- Born: March 16, 1974 (age 52) Japan
- Occupation: Freelance journalist
- Known for: Being taken hostage by Hayat Tahrir al-Sham

= Junpei Yasuda =

Japanese journalist

Junpei Yasuda (安田 純平, Yasuda Junpei) or Jumpei Yasuda is a Japanese freelance journalist who has reported from countries in the Middle East, including Iraq, Syria and Afghanistan.

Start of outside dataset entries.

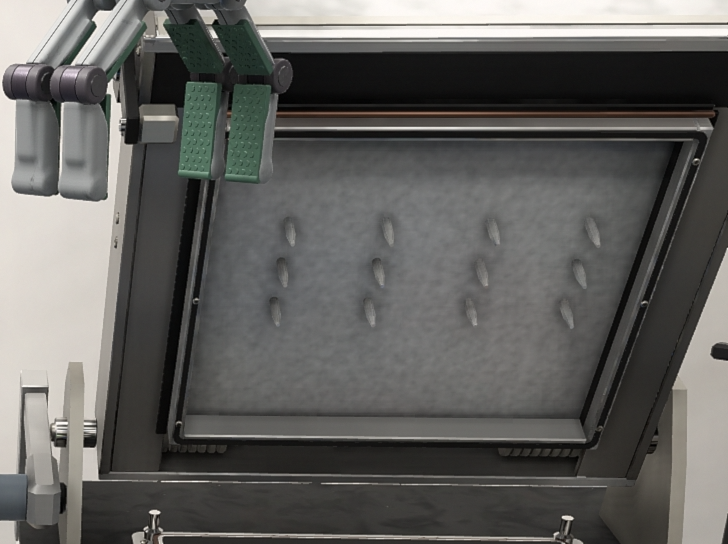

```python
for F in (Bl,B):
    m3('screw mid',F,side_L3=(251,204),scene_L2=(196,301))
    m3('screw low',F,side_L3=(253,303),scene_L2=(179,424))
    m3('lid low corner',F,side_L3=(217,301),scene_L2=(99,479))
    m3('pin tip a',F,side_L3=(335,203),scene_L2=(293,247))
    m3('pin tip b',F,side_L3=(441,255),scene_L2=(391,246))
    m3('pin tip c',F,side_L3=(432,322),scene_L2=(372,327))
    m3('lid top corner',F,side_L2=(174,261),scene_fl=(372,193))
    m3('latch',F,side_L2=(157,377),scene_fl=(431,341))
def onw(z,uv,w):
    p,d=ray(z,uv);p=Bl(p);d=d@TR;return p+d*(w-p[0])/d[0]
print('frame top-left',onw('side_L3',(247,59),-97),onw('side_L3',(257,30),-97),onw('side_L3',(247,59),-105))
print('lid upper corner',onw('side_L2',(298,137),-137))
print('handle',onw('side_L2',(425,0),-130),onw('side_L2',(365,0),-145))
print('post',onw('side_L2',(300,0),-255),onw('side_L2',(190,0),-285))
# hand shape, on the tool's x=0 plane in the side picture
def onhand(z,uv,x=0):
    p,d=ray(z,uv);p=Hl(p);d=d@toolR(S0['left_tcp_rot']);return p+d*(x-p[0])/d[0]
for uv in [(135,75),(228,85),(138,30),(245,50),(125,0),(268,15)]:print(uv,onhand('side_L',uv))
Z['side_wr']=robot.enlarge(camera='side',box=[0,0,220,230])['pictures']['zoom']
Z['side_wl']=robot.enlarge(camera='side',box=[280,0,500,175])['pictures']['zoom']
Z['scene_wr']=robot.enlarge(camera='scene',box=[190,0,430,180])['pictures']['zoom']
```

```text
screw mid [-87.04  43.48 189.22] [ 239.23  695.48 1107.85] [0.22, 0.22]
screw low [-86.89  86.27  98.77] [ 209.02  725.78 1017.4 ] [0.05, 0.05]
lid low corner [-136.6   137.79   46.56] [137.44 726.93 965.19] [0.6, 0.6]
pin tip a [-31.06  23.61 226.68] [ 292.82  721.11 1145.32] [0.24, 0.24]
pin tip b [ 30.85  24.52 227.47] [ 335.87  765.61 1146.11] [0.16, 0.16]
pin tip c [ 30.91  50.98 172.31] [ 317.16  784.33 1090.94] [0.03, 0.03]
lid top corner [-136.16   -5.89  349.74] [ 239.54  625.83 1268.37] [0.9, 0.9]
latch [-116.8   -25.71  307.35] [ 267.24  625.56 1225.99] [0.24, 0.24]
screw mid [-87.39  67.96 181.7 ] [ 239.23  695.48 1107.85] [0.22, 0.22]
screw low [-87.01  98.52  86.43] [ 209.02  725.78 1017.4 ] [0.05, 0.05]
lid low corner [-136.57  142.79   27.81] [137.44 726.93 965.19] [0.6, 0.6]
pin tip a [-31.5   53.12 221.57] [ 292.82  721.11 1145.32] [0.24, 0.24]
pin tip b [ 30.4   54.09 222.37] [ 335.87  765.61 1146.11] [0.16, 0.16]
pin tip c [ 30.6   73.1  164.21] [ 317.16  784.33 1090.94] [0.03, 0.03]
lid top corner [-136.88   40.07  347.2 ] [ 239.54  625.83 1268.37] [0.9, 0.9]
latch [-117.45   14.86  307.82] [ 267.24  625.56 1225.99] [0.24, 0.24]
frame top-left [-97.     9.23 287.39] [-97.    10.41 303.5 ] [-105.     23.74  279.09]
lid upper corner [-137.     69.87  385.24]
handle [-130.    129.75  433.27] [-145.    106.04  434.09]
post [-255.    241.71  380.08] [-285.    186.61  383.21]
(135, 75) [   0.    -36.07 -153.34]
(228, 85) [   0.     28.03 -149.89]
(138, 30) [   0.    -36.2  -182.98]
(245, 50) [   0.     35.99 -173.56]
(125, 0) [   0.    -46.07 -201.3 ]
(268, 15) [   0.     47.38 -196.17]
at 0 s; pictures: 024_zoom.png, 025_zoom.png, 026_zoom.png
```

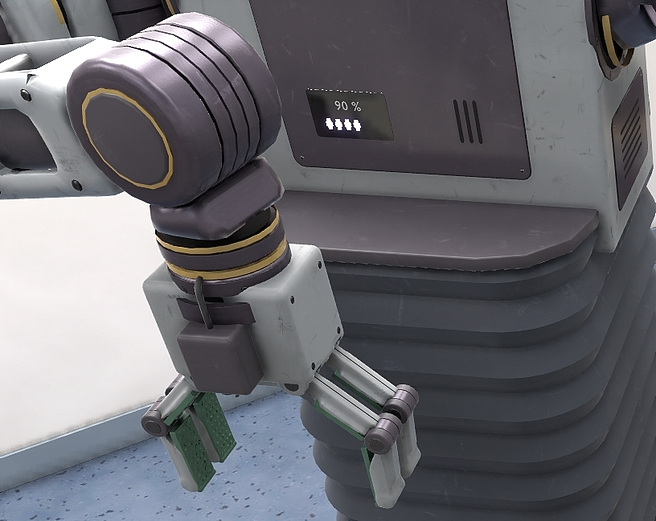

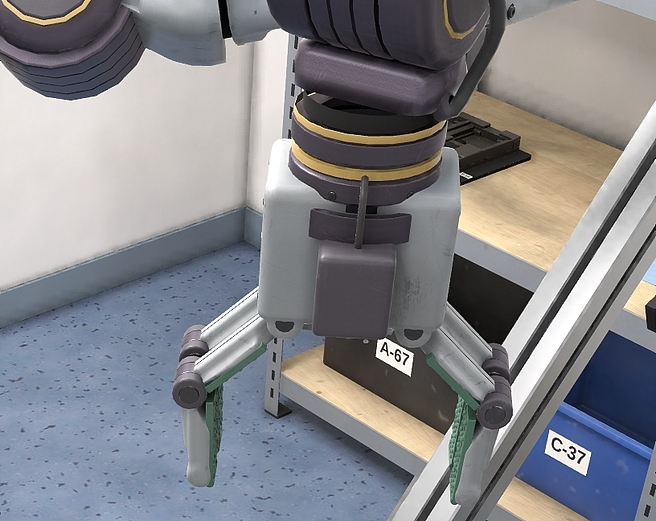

He has twice been kidnapped while reporting and was thought to have been taken hostage by Hayat Tahrir al-Sham in Syria for three years before being released on October 23, 2018.

== History ==

=== Iraq ===
In April 2004, Yasuda was kidnapped on suspicion of spying by locals in Iraq, but was released after three days without any demand and statement.

=== Syria kidnapping ===
Yasuda went missing while reporting from Syria between June 20–23, 2015. He was believed to have been kidnapped by Hayat Tahrir al-Sham.

On March 17, 2016, Yasuda appeared in a video believed have been recorded the previous day.

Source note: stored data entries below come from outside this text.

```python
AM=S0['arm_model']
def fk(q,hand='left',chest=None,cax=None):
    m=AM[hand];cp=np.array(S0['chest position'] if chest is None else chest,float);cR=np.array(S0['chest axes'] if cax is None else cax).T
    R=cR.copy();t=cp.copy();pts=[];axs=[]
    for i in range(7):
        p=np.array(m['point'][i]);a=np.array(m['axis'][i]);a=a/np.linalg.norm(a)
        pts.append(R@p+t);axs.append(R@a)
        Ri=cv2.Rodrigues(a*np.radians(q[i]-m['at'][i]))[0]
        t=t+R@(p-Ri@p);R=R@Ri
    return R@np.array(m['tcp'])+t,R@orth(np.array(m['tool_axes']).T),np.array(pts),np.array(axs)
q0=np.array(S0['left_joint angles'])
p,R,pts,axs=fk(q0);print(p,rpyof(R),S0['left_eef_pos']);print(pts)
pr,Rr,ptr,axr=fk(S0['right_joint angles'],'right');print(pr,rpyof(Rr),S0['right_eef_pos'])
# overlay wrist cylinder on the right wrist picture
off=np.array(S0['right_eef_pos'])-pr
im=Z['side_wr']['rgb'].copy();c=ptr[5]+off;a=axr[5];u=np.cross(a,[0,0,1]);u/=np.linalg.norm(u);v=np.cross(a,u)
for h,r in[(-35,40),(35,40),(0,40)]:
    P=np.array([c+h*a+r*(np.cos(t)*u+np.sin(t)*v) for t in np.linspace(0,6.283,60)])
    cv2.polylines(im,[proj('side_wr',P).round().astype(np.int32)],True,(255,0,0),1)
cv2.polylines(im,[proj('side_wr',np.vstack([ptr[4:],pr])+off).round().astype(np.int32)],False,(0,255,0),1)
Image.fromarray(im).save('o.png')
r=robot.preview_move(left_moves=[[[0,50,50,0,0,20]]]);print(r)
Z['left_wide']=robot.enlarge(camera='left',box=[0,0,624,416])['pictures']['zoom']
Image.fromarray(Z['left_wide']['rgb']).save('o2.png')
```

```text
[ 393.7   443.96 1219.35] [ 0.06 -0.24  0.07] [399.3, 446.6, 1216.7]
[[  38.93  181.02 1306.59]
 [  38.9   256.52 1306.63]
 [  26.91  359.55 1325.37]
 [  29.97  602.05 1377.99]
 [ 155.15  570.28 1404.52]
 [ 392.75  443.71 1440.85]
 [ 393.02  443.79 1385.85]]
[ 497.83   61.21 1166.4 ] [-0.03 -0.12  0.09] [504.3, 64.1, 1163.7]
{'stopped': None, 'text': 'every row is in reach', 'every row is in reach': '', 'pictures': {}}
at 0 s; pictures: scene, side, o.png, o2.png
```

On July 6, 2018, Yasuda appeared in a video released by Nippon News Network, who obtained the video from a person connected to Hay'at Tahrir al-Sham. The video appeared to be recorded in October 2017.

On August 1, 2018, Yasuda appeared in another hostage video, in which he stated the date of recording as July 25. He said in the video "My name is Umaru and I'm South Korean." in Japanese.

On October 23, 2018, Yasuda was released in Antakya and in a brief video statement released by Turkish officials stated "My name is Junpei Yasuda, Japanese journalist. I have been held in Syria for 40 months, now in Turkey. Now I'm in safe condition. Thank you very much". Yasuda left Istanbul for Tokyo the day after his release. It's reported on October 25, 2018 that agents from the International Counter-Terrorism Intelligence Collection Unit (ICTICU) played a role in securing his release.

In November 2018, a Canadian citizen who was held hostage in Syria alongside Yasuda claimed they were held by Hayat Tahrir al-Sham. He said they were both held at the same facility in small cells indicating that they suffered beatings and were fed rotten food.